Tristan s'arrête et me fait signe de faire la même chose. Il tend l'oreille, moi aussi. Nous entendons alors tous les deux des pleurs, ceux d'un enfant. Cela semble provenir d'une bâtisse écroulée. Nous nous y précipitons. Tristan lève les pierres et les retourne pour que nous puissions nous frayer un passage.

— Aide-moi, demande-t-il.

Nous soulevons à deux un gravât plus gros que nous, heureusement, Tristan bénéficie d'une force physique plutôt avantagée puisque c'est un metamorphe. Lorsque le gravât retombe, le bruit sourd résonne dans toute la rue. L'enfant est entre deux pierres, plein de poussière et ne cesse de pleurer.
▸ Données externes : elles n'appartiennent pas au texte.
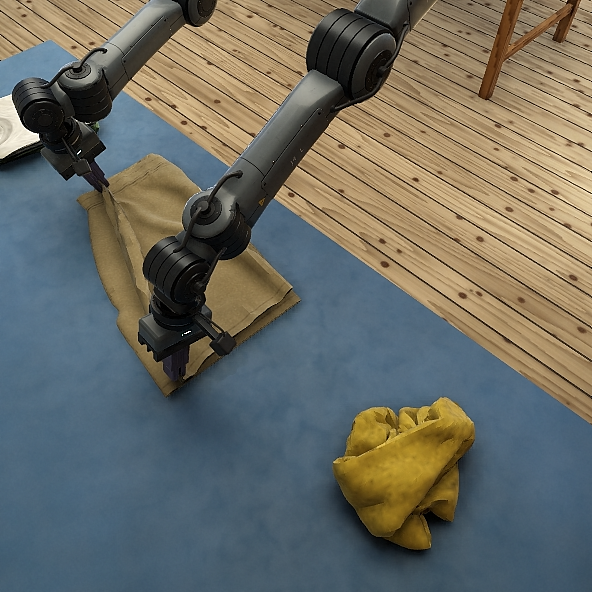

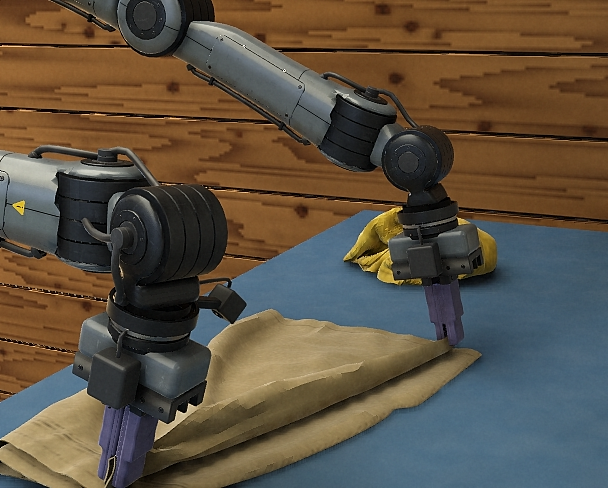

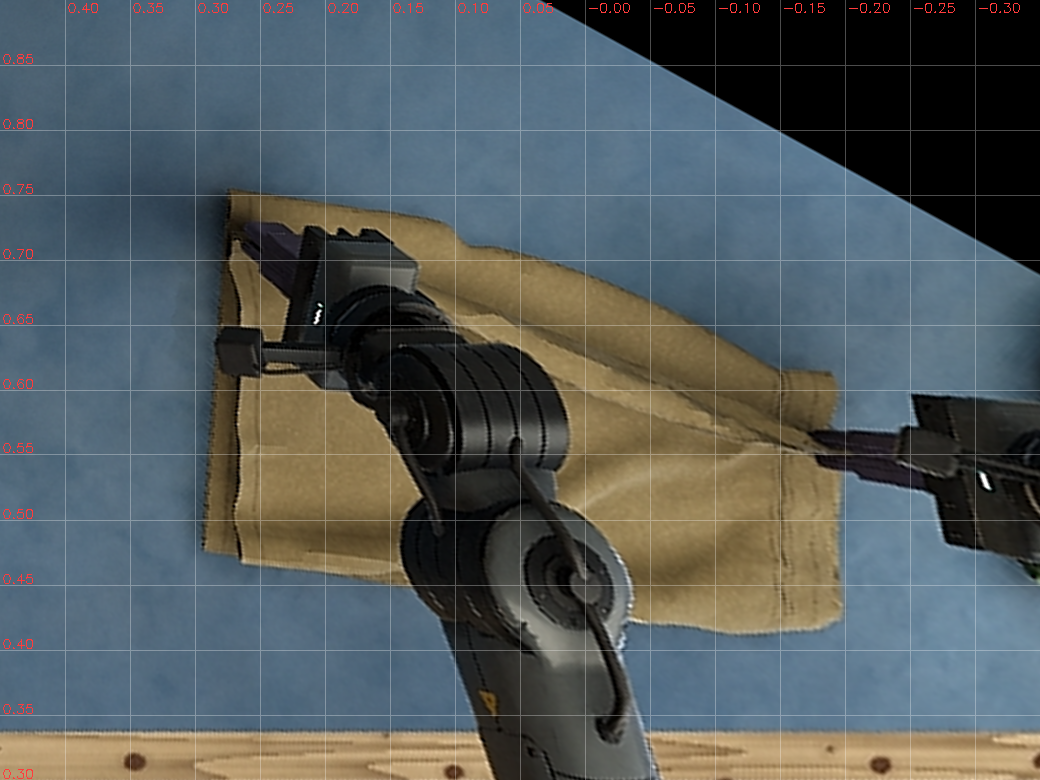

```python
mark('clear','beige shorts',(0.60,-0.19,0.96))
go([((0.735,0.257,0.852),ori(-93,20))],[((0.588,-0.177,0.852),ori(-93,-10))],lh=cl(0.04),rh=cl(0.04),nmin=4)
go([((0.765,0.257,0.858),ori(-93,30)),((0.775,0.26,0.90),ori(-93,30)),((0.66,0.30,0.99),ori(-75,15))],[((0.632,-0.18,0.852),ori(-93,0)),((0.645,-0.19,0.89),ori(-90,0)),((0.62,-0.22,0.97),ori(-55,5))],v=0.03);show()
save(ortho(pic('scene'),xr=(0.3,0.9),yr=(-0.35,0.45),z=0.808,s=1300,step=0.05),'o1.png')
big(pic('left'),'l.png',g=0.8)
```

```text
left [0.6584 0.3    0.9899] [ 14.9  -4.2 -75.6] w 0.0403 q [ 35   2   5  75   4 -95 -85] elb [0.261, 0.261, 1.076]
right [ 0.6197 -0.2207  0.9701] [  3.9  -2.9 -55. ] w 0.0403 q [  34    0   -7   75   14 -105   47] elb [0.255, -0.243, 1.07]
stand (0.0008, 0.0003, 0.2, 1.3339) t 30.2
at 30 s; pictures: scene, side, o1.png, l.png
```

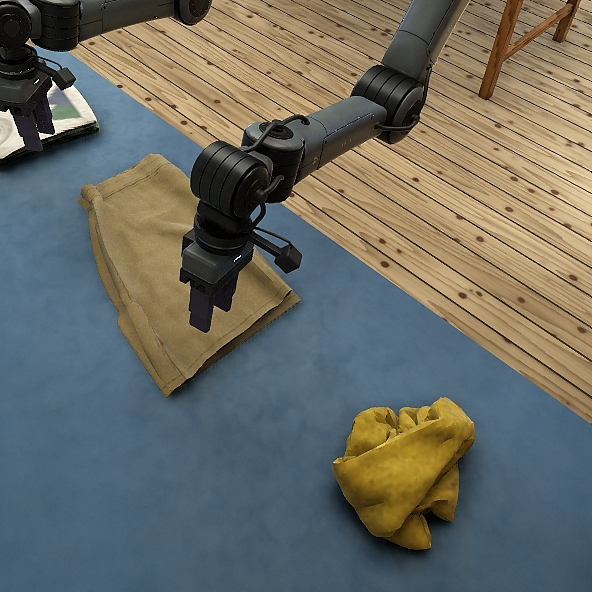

Tristan lui tend la main tandis que le pauvre petit garçon nous regarde, terrorisé.

— Viens, soufflé-je, tu ne risques plus rien. Nous allons te sortir d'ici.

Il attrape alors la main de Tristan qui le remonte à la surface.

— Ne traînons pas ici, souffle Tristan.

Il attrape l'enfant qu'il porte aussitôt dans ses bras et nous nous remettons à marcher. Cependant, je suis projetée en arrière. En réalité, une Ombre Obscure vient de me heurter de plein fouet avec sa queue brumeuse. Je roule dans la poussière, m'écorche les mains et même le visage. Je finis à plat ventre, le souffle coupé et les côtes douloureuses.

— Chloé ! Crie Tristan.

— Vas ! On se rejoint au palais ! Ordonné-je.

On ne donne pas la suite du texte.